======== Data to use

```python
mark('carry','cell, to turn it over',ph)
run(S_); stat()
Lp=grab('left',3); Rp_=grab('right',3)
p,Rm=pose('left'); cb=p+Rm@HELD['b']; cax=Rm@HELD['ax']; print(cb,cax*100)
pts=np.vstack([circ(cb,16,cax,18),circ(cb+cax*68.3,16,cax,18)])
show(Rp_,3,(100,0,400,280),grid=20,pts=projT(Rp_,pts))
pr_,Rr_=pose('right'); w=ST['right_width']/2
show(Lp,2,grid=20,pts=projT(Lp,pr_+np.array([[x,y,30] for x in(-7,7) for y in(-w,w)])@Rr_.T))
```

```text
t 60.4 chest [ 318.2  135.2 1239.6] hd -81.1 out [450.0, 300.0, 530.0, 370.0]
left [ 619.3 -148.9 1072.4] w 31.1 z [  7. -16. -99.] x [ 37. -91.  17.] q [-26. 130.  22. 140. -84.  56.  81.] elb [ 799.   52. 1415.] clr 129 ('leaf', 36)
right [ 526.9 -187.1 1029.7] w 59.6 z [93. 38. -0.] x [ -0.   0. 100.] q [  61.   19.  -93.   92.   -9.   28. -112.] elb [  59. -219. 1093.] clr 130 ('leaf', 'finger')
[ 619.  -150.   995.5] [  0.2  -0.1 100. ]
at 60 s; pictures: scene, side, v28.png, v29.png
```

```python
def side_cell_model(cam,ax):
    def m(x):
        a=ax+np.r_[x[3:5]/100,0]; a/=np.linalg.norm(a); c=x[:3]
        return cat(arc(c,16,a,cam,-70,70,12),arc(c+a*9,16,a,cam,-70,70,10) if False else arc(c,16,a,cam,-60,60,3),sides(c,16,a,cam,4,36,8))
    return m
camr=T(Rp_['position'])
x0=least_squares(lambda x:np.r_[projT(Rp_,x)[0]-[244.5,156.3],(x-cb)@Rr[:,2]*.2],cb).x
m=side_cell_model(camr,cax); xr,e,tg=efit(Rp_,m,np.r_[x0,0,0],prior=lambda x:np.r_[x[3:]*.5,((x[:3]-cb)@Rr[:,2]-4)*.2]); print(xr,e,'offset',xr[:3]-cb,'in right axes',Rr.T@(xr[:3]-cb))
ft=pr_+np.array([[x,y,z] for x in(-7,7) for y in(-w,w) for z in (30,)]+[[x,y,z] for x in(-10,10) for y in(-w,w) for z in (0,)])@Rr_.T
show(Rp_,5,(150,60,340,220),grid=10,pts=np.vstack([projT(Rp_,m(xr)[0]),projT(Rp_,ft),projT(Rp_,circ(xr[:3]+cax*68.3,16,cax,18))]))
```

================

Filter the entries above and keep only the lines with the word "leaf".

left [ 619.3 -148.9 1072.4] w 31.1 z [  7. -16. -99.] x [ 37. -91.  17.] q [-26. 130.  22. 140. -84.  56.  81.] elb [ 799.   52. 1415.] clr 129 ('leaf', 36)
right [ 526.9 -187.1 1029.7] w 59.6 z [93. 38. -0.] x [ -0.   0. 100.] q [  61.   19.  -93.   92.   -9.   28. -112.] elb [  59. -219. 1093.] clr 130 ('leaf', 'finger')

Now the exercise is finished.